It was more than a local Derby match when Wimbledon Dons met Wimbledon AC in the FA Cup. Fans carried placards, some refused to attend, and the boards of the clubs rejected the customary gestures of mutual respect and hospitality
I was reminded [December 2nd 2012] of the efforts of the Charity Peace One Day in arranging a football game in an attempt to end a feud that had been running for over sixty years.
The Wimbledon football wars broke out relatively recently. Before that, Wimbledon had a reputation of a feisty, even madcap, team with characters such as Vinnie Jones who has gone on to translate his hard man reputation into film stardom. Wimbledon was the team other teams loved to hate, proponents of the long ball and the short left hand jab. Street fighters, who held their own, against clubs of lofty heritage and far deeper financial pockets.
When the club ran into severe financial difficulties fans faced a fresh start after bankruptcy proceedings.
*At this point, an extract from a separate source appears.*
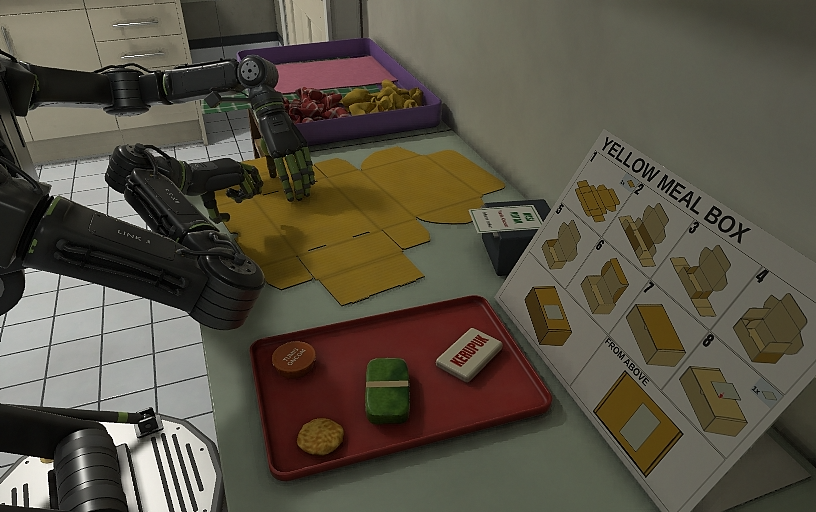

A rescue plan was somehow cobbled together involving a move from Wimbledon to Milton Keynes, an ambitious town fifty miles to the North West.
Preserving the heritage
The fans vowed to preserve the heritage of the club [“two smoking barrels and a packet of crisps?”]. In a move anticipating the one by disgruntled Manchester United fans years later, they formed a ‘spirit of Wimbledon’ team to fight its way back to the top of football’s pyramid. One of the injustices felt by the loyal fans was that Milton Keynes had got itself a football club and flaunted the old name of Wimbledon. And there the story would have ended but for the determination of both teams to make a success of their situations.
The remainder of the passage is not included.